Many journalists seeking an audience with Cave over the years have found him writhing with unease or, in some cases, outright hostility, but not today. Perhaps the novelty of not carrying an entire project on his shoulders explains his relaxed good humour.

Like Leonard Cohen, he does not take himself as seriously as some of his admirers imagine. "It's an Australian thing to be dismissive. We find that endearing. Americans don't. They believe what you say."

CAVE HAS ALWAYS given the impression of being born into the wrong era. Today, in the bright, white offices of The Proposition's publicists, he looks like something dreamed up by Edgar Allan Poe. His spidery limbs are clad in a black velvet suit and his lip sprouts a drooping moustache of the kind last witnessed on the biker from the Village People. When he reaches into his pocket, you half expect him to draw out a pearl-handled revolver but, no, it's only a packet of rolling tobacco.

Set in the outback of the 1880s, The Proposition is as unforgivingly brutal a piece of work as you'd expect from a man whose back catalogue has a higher body count than a Peckinpah boxset; his biggest hit, Where the Wild Roses Grow (1996), was a duet with Kylie Minogue about stoving her head in with a rock.

The titular proposition is put by lawman Captain Stanley (Ray Winstone) to outlaw Charlie Burns (Guy Pearce): find and kill his psychotic older brother or his younger one will be put to death. As harsh and severe as the landscape surrounding it, The Proposition revisits the big themes that have enthralled Cave for almost 30 years: loyalty, betrayal, justice, revenge.

"I feel at around 18 or 19 my interests were formed in some way. They're pretty much the same to this day; you just have to find different ways to articulate it. There are times when I think I really need to write some other sort of stuff. For example, I think maybe I'll try to write a record like Astral Weeks, much more subtle, but I find it difficult to change."

AS A BOY, Cave was fascinated by Australia's outlaw anti-hero Ned Kelly - he grew up in Wangaratta, Victoria, one town along from where Kelly was famously captured - but he's drawn more to myth than to history. He never got around to reading the piles of historical research Hillcoat sent him.

He thinks nobody has made an Australian western before because of the country's ambivalent attitude towards its own beginnings. "It's something that Australians haven't come to terms with it all - whether we see it as a heroic adventure or near-genocide. We have a much more complex view of it than I think the average American does, where you've got your good guys and your bad guys. In The Proposition, there aren't real heroes and there aren't real villains. It's really a film about failure."

Even Australia's geography, he thinks, is a metaphor for denial. "We kind of cling to the edges of the country and build our houses facing out to the sea.

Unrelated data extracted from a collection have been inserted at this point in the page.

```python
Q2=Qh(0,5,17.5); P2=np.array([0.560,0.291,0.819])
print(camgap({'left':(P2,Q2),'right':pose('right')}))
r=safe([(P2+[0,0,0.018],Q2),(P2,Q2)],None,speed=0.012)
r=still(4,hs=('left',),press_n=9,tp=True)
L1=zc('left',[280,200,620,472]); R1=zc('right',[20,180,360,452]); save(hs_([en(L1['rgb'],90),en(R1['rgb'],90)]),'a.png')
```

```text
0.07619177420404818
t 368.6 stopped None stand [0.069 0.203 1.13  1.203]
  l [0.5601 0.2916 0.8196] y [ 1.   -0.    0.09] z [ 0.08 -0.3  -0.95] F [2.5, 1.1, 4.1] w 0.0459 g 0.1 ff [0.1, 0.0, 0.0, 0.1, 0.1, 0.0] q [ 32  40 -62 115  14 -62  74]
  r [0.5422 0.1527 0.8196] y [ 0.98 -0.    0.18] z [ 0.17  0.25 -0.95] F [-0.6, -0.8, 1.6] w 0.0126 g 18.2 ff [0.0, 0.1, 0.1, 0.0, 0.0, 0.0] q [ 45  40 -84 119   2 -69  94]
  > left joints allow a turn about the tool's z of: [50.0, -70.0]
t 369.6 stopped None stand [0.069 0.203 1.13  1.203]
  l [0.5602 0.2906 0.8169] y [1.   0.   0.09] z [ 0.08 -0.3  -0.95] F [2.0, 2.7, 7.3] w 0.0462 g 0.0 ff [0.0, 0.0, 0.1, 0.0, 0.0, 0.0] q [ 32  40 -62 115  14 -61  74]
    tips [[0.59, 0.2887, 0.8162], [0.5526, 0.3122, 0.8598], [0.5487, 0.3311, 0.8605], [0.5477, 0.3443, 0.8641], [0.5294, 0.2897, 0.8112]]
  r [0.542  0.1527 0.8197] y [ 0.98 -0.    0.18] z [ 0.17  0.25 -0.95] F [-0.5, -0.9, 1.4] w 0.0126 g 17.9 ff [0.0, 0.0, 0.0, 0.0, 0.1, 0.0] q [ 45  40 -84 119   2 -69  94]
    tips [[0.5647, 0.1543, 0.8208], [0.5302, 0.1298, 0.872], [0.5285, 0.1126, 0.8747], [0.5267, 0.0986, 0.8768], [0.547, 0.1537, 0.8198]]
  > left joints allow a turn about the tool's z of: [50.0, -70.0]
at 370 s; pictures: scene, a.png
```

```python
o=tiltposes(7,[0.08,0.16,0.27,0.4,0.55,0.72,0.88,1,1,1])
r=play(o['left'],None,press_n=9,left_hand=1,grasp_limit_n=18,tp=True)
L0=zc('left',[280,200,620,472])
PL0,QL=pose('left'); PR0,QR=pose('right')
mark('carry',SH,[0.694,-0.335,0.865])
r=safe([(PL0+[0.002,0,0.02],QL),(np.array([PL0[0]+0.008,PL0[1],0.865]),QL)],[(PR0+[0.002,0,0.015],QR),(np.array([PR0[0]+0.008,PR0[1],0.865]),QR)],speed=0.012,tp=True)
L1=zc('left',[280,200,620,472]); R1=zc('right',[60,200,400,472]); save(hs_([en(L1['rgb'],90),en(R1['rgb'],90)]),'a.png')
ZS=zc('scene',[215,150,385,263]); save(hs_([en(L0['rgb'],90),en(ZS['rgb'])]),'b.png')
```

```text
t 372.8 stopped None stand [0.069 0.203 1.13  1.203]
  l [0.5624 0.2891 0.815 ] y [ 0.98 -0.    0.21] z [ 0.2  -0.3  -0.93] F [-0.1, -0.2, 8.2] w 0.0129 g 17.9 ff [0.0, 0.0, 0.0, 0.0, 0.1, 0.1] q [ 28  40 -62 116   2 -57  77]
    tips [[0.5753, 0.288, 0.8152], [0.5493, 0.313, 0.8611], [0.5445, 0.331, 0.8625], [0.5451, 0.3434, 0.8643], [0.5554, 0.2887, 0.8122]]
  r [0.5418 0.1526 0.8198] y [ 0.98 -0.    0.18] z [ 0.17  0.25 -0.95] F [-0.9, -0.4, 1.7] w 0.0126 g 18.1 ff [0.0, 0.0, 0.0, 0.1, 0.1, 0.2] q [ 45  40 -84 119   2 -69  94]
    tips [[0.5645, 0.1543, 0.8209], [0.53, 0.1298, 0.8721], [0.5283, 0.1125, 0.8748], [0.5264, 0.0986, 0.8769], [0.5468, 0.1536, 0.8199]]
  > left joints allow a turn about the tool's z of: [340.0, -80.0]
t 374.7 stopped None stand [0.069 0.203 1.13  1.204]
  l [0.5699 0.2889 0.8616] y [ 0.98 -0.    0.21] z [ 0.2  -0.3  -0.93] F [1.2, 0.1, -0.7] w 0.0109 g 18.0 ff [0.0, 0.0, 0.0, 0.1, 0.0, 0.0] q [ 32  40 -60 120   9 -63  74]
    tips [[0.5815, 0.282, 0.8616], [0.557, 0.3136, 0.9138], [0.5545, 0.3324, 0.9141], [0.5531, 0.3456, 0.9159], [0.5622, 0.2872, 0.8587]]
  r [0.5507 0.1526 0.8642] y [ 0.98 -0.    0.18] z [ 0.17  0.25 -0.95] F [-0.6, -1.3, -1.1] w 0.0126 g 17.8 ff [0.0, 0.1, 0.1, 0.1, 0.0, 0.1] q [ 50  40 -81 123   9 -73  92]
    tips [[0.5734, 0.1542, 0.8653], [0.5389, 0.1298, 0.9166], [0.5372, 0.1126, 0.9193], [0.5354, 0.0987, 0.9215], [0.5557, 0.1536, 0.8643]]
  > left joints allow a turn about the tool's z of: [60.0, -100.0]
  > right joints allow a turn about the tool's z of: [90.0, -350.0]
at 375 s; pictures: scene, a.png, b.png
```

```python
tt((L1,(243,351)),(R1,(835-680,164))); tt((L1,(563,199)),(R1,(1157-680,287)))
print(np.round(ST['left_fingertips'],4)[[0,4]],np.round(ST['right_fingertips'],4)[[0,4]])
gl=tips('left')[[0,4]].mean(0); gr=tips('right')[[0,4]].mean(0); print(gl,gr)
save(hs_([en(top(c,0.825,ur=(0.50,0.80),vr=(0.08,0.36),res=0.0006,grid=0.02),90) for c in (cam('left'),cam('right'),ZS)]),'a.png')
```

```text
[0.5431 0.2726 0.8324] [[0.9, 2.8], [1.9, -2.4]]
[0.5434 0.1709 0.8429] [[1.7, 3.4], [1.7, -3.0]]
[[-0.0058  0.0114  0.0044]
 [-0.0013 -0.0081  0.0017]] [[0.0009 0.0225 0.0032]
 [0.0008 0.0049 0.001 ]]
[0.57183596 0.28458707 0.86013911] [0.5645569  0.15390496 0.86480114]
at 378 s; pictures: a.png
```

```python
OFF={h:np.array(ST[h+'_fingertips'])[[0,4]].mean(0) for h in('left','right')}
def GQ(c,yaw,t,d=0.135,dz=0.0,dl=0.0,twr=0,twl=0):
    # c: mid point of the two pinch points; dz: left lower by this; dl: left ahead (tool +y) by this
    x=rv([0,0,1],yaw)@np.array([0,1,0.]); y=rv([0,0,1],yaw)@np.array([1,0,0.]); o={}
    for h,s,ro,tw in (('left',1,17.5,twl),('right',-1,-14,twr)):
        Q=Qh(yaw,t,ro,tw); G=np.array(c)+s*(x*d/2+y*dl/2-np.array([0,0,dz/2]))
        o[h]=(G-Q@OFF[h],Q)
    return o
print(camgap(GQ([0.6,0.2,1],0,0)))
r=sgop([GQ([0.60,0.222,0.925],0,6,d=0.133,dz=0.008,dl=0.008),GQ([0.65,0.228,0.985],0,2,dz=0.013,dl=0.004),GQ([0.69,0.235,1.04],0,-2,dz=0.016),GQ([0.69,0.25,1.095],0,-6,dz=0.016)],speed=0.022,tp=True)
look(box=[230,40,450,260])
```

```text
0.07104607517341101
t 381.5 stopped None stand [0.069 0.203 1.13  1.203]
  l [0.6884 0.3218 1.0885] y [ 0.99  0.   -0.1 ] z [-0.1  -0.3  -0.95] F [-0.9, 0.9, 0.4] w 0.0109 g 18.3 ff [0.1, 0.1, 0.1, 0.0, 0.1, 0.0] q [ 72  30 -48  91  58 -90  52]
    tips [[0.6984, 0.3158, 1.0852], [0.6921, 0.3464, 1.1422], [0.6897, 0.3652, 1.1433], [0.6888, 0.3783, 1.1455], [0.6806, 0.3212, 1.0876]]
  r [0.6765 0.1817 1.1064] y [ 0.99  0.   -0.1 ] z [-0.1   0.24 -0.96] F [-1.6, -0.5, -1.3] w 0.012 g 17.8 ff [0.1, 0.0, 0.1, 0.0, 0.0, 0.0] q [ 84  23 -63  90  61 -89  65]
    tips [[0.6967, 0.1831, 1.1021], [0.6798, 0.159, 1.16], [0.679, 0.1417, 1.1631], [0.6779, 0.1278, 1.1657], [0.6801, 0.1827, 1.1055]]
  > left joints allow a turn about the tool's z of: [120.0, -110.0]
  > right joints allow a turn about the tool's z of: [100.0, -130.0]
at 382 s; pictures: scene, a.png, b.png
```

We don't want to know about that huge, vast, mysterious, terrifying expanse that is the middle of Australia."

Cave has not lived in Australia since 1980. Like many young Australians, he left to see the world; unlike most, he never returned. He says his profile is much higher there and that would make life difficult. Also, "there's an ambivalent attitude towards people like me. They don't really like people who get too big for their boots." So he lives with his partner, ex-model Susie Bick, and their five-year-old twins, Earl and Arthur, in the English seaside town of Brighton, where he is spotted in Toys R Us or in the local newspaper, holding forth on plans for regenerating the ruined west pier.

It is a far cry from the days when the editor of the NME accused Cave of "promoting evil". He arrived from Australia trailing a whiff of sulphur, the dark melodrama of his lyrics mirrored in the wildness of his daily life. He took heroin, on and off, for 20 years. Until his first time in rehab in 1988, he existed in a state of productive chaos, fiercely prolific even at his worst; he was once spotted on the London Underground writing a letter using a hypodermic filled with his own blood.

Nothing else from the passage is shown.